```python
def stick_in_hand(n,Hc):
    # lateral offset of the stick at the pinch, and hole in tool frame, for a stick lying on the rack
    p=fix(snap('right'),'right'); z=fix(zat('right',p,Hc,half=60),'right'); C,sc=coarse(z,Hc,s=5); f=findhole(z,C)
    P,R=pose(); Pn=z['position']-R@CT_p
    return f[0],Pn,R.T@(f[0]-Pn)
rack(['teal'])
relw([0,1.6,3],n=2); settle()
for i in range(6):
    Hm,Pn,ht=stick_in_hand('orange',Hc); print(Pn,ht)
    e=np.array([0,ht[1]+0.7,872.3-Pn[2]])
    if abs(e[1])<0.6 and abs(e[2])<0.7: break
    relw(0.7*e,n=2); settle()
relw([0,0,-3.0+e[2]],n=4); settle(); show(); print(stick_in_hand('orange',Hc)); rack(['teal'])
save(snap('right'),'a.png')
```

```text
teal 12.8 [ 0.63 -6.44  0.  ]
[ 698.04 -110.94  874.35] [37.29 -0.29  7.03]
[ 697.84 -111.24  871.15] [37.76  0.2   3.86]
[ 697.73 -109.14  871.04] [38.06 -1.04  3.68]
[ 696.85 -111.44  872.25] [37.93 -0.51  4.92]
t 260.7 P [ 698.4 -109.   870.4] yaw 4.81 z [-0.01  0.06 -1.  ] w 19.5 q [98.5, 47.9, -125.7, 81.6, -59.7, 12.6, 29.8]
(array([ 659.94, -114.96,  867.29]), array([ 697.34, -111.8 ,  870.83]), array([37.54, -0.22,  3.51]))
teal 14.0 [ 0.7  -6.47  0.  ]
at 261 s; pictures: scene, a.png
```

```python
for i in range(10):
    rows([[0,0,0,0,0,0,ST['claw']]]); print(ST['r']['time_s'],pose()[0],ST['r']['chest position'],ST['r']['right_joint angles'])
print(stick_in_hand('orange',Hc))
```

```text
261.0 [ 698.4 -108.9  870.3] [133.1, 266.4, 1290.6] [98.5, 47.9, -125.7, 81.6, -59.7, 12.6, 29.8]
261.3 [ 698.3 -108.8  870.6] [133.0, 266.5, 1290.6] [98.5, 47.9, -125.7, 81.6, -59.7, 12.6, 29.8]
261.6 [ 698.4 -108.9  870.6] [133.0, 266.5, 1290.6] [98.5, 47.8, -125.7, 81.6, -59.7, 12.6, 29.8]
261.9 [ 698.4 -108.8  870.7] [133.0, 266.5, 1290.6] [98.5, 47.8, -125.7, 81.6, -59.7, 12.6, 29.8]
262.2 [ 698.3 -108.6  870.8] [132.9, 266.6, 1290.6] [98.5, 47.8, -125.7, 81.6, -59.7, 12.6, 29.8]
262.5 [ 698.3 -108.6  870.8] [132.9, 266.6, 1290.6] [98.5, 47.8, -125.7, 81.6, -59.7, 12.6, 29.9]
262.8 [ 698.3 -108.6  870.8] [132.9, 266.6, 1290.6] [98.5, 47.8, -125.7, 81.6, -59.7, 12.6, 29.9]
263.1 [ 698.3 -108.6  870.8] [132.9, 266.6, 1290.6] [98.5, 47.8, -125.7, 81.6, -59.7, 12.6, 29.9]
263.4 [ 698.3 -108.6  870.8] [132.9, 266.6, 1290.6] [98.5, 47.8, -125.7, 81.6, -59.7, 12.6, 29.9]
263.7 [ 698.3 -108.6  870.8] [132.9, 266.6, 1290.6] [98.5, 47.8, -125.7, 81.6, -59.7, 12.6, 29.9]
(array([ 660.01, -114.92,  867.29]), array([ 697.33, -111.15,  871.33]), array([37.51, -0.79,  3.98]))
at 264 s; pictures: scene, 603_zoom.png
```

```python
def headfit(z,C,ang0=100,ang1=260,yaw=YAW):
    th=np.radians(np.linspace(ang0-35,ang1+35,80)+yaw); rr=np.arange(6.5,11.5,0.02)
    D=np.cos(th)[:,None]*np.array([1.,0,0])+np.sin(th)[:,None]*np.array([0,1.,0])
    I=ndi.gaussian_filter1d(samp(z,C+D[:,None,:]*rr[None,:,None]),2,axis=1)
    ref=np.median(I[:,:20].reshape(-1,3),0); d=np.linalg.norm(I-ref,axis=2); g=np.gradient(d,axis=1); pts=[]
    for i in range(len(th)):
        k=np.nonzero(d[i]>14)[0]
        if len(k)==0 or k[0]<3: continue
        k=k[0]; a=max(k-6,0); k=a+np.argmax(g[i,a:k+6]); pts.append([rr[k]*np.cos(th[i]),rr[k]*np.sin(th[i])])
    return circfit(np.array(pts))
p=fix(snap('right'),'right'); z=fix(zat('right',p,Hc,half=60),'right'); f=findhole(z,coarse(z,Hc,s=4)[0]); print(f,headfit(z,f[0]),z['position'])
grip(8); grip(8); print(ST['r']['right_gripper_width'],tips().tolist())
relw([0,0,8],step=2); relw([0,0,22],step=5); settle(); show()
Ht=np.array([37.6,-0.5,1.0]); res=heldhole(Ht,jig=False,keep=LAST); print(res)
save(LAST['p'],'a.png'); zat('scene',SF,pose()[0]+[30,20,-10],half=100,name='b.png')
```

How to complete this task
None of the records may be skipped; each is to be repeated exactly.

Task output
```python
def stick_in_hand(n,Hc):
    # lateral offset of the stick at the pinch, and hole in tool frame, for a stick lying on the rack
    p=fix(snap('right'),'right'); z=fix(zat('right',p,Hc,half=60),'right'); C,sc=coarse(z,Hc,s=5); f=findhole(z,C)
    P,R=pose(); Pn=z['position']-R@CT_p
    return f[0],Pn,R.T@(f[0]-Pn)
rack(['teal'])
relw([0,1.6,3],n=2); settle()
for i in range(6):
    Hm,Pn,ht=stick_in_hand('orange',Hc); print(Pn,ht)
    e=np.array([0,ht[1]+0.7,872.3-Pn[2]])
    if abs(e[1])<0.6 and abs(e[2])<0.7: break
    relw(0.7*e,n=2); settle()
relw([0,0,-3.0+e[2]],n=4); settle(); show(); print(stick_in_hand('orange',Hc)); rack(['teal'])
save(snap('right'),'a.png')
```

```text
teal 12.8 [ 0.63 -6.44  0.  ]
[ 698.04 -110.94  874.35] [37.29 -0.29  7.03]
[ 697.84 -111.24  871.15] [37.76  0.2   3.86]
[ 697.73 -109.14  871.04] [38.06 -1.04  3.68]
[ 696.85 -111.44  872.25] [37.93 -0.51  4.92]
t 260.7 P [ 698.4 -109.   870.4] yaw 4.81 z [-0.01  0.06 -1.  ] w 19.5 q [98.5, 47.9, -125.7, 81.6, -59.7, 12.6, 29.8]
(array([ 659.94, -114.96,  867.29]), array([ 697.34, -111.8 ,  870.83]), array([37.54, -0.22,  3.51]))
teal 14.0 [ 0.7  -6.47  0.  ]
at 261 s; pictures: scene, a.png
```

```python
for i in range(10):
    rows([[0,0,0,0,0,0,ST['claw']]]); print(ST['r']['time_s'],pose()[0],ST['r']['chest position'],ST['r']['right_joint angles'])
print(stick_in_hand('orange',Hc))
```

```text
261.0 [ 698.4 -108.9  870.3] [133.1, 266.4, 1290.6] [98.5, 47.9, -125.7, 81.6, -59.7, 12.6, 29.8]
261.3 [ 698.3 -108.8  870.6] [133.0, 266.5, 1290.6] [98.5, 47.9, -125.7, 81.6, -59.7, 12.6, 29.8]
261.6 [ 698.4 -108.9  870.6] [133.0, 266.5, 1290.6] [98.5, 47.8, -125.7, 81.6, -59.7, 12.6, 29.8]
261.9 [ 698.4 -108.8  870.7] [133.0, 266.5, 1290.6] [98.5, 47.8, -125.7, 81.6, -59.7, 12.6, 29.8]
262.2 [ 698.3 -108.6  870.8] [132.9, 266.6, 1290.6] [98.5, 47.8, -125.7, 81.6, -59.7, 12.6, 29.8]
262.5 [ 698.3 -108.6  870.8] [132.9, 266.6, 1290.6] [98.5, 47.8, -125.7, 81.6, -59.7, 12.6, 29.9]
262.8 [ 698.3 -108.6  870.8] [132.9, 266.6, 1290.6] [98.5, 47.8, -125.7, 81.6, -59.7, 12.6, 29.9]
263.1 [ 698.3 -108.6  870.8] [132.9, 266.6, 1290.6] [98.5, 47.8, -125.7, 81.6, -59.7, 12.6, 29.9]
263.4 [ 698.3 -108.6  870.8] [132.9, 266.6, 1290.6] [98.5, 47.8, -125.7, 81.6, -59.7, 12.6, 29.9]
263.7 [ 698.3 -108.6  870.8] [132.9, 266.6, 1290.6] [98.5, 47.8, -125.7, 81.6, -59.7, 12.6, 29.9]
(array([ 660.01, -114.92,  867.29]), array([ 697.33, -111.15,  871.33]), array([37.51, -0.79,  3.98]))
at 264 s; pictures: scene, 603_zoom.png
```

```python
def headfit(z,C,ang0=100,ang1=260,yaw=YAW):
    th=np.radians(np.linspace(ang0-35,ang1+35,80)+yaw); rr=np.arange(6.5,11.5,0.02)
    D=np.cos(th)[:,None]*np.array([1.,0,0])+np.sin(th)[:,None]*np.array([0,1.,0])
    I=ndi.gaussian_filter1d(samp(z,C+D[:,None,:]*rr[None,:,None]),2,axis=1)
    ref=np.median(I[:,:20].reshape(-1,3),0); d=np.linalg.norm(I-ref,axis=2); g=np.gradient(d,axis=1); pts=[]
    for i in range(len(th)):
        k=np.nonzero(d[i]>14)[0]
        if len(k)==0 or k[0]<3: continue
        k=k[0]; a=max(k-6,0); k=a+np.argmax(g[i,a:k+6]); pts.append([rr[k]*np.cos(th[i]),rr[k]*np.sin(th[i])])
    return circfit(np.array(pts))
p=fix(snap('right'),'right'); z=fix(zat('right',p,Hc,half=60),'right'); f=findhole(z,coarse(z,Hc,s=4)[0]); print(f,headfit(z,f[0]),z['position'])
grip(8); grip(8); print(ST['r']['right_gripper_width'],tips().tolist())
relw([0,0,8],step=2); relw([0,0,22],step=5); settle(); show()
Ht=np.array([37.6,-0.5,1.0]); res=heldhole(Ht,jig=False,keep=LAST); print(res)
save(LAST['p'],'a.png'); zat('scene',SF,pose()[0]+[30,20,-10],half=100,name='b.png')
```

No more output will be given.